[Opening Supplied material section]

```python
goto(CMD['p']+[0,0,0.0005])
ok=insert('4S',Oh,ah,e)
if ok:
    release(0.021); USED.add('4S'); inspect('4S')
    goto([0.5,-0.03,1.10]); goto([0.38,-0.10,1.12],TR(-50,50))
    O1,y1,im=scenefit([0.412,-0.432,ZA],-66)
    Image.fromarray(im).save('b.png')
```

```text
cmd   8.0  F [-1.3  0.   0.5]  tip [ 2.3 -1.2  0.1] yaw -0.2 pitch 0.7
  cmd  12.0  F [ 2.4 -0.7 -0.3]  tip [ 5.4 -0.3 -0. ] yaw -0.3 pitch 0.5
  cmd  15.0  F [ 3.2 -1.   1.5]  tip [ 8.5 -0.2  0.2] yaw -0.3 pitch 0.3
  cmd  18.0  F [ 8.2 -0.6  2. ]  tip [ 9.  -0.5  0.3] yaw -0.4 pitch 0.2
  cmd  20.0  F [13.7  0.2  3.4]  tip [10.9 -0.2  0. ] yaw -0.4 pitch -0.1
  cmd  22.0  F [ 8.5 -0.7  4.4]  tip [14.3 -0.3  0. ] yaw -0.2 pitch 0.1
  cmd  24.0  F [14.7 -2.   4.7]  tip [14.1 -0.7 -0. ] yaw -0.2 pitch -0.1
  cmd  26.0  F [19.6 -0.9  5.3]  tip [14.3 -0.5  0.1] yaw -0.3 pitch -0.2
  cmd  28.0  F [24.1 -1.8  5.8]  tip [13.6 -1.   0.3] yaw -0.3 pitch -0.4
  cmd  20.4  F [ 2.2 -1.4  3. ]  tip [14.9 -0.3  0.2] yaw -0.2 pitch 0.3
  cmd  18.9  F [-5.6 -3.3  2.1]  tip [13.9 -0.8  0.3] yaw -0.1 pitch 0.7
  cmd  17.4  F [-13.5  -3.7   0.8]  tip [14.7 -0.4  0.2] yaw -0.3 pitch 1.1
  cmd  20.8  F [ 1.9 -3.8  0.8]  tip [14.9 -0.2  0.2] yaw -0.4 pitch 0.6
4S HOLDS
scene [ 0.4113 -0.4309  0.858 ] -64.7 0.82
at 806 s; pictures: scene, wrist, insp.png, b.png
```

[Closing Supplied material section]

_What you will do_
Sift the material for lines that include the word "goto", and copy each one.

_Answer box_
goto(CMD['p']+[0,0,0.0005])
    goto([0.5,-0.03,1.10]); goto([0.38,-0.10,1.12],TR(-50,50))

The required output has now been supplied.